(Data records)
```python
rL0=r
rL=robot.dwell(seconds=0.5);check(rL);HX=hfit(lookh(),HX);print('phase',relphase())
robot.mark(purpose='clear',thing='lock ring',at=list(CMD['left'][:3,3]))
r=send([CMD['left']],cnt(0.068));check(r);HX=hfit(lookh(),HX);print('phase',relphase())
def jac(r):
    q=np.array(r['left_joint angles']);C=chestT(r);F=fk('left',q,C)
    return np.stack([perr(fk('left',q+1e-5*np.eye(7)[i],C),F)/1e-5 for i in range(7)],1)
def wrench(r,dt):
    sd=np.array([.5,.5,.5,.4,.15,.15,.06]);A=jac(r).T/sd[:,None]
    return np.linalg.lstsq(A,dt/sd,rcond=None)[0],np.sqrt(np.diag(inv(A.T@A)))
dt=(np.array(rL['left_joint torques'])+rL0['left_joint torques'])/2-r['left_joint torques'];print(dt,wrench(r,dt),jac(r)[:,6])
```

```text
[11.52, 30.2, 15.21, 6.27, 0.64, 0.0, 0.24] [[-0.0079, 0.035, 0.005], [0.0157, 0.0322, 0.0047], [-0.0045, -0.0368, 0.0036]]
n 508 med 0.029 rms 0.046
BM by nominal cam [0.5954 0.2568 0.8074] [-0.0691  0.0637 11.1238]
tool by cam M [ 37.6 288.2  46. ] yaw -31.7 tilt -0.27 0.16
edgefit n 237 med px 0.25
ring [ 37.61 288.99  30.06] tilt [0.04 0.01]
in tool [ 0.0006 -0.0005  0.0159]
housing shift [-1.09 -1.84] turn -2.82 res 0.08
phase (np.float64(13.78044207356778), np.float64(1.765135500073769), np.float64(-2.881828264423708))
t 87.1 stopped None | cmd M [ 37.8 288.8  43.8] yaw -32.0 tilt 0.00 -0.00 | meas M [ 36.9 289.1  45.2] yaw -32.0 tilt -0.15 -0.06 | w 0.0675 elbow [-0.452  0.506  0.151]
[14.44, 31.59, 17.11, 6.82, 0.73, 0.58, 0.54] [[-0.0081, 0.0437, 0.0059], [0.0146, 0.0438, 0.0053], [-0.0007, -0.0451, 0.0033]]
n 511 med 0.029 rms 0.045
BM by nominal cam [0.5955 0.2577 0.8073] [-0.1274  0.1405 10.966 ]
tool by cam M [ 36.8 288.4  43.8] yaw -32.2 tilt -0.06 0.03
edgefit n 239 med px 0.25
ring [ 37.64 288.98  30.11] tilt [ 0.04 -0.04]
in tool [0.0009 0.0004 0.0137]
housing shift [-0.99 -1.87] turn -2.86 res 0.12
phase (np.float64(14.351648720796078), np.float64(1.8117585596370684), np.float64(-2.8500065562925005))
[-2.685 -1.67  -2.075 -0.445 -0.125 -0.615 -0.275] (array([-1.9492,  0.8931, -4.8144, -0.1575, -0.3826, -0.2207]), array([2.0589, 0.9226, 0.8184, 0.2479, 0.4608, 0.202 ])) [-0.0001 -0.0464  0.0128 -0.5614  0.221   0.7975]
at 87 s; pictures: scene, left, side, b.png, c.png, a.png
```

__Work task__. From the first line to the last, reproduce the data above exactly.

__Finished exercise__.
```python
rL0=r
rL=robot.dwell(seconds=0.5);check(rL);HX=hfit(lookh(),HX);print('phase',relphase())
robot.mark(purpose='clear',thing='lock ring',at=list(CMD['left'][:3,3]))
r=send([CMD['left']],cnt(0.068));check(r);HX=hfit(lookh(),HX);print('phase',relphase())
def jac(r):
    q=np.array(r['left_joint angles']);C=chestT(r);F=fk('left',q,C)
    return np.stack([perr(fk('left',q+1e-5*np.eye(7)[i],C),F)/1e-5 for i in range(7)],1)
def wrench(r,dt):
    sd=np.array([.5,.5,.5,.4,.15,.15,.06]);A=jac(r).T/sd[:,None]
    return np.linalg.lstsq(A,dt/sd,rcond=None)[0],np.sqrt(np.diag(inv(A.T@A)))
dt=(np.array(rL['left_joint torques'])+rL0['left_joint torques'])/2-r['left_joint torques'];print(dt,wrench(r,dt),jac(r)[:,6])
```

```text
[11.52, 30.2, 15.21, 6.27, 0.64, 0.0, 0.24] [[-0.0079, 0.035, 0.005], [0.0157, 0.0322, 0.0047], [-0.0045, -0.0368, 0.0036]]
n 508 med 0.029 rms 0.046
BM by nominal cam [0.5954 0.2568 0.8074] [-0.0691  0.0637 11.1238]
tool by cam M [ 37.6 288.2  46. ] yaw -31.7 tilt -0.27 0.16
edgefit n 237 med px 0.25
ring [ 37.61 288.99  30.06] tilt [0.04 0.01]
in tool [ 0.0006 -0.0005  0.0159]
housing shift [-1.09 -1.84] turn -2.82 res 0.08
phase (np.float64(13.78044207356778), np.float64(1.765135500073769), np.float64(-2.881828264423708))
t 87.1 stopped None | cmd M [ 37.8 288.8  43.8] yaw -32.0 tilt 0.00 -0.00 | meas M [ 36.9 289.1  45.2] yaw -32.0 tilt -0.15 -0.06 | w 0.0675 elbow [-0.452  0.506  0.151]
[14.44, 31.59, 17.11, 6.82, 0.73, 0.58, 0.54] [[-0.0081, 0.0437, 0.0059], [0.0146, 0.0438, 0.0053], [-0.0007, -0.0451, 0.0033]]
n 511 med 0.029 rms 0.045
BM by nominal cam [0.5955 0.2577 0.8073] [-0.1274  0.1405 10.966 ]
tool by cam M [ 36.8 288.4  43.8] yaw -32.2 tilt -0.06 0.03
edgefit n 239 med px 0.25
ring [ 37.64 288.98  30.11] tilt [ 0.04 -0.04]
in tool [0.0009 0.0004 0.0137]
housing shift [-0.99 -1.87] turn -2.86 res 0.12
phase (np.float64(14.351648720796078), np.float64(1.8117585596370684), np.float64(-2.8500065562925005))
[-2.685 -1.67  -2.075 -0.445 -0.125 -0.615 -0.275] (array([-1.9492,  0.8931, -4.8144, -0.1575, -0.3826, -0.2207]), array([2.0589, 0.9226, 0.8184, 0.2479, 0.4608, 0.202 ])) [-0.0001 -0.0464  0.0128 -0.5614  0.221   0.7975]
at 87 s; pictures: scene, left, side, b.png, c.png, a.png
```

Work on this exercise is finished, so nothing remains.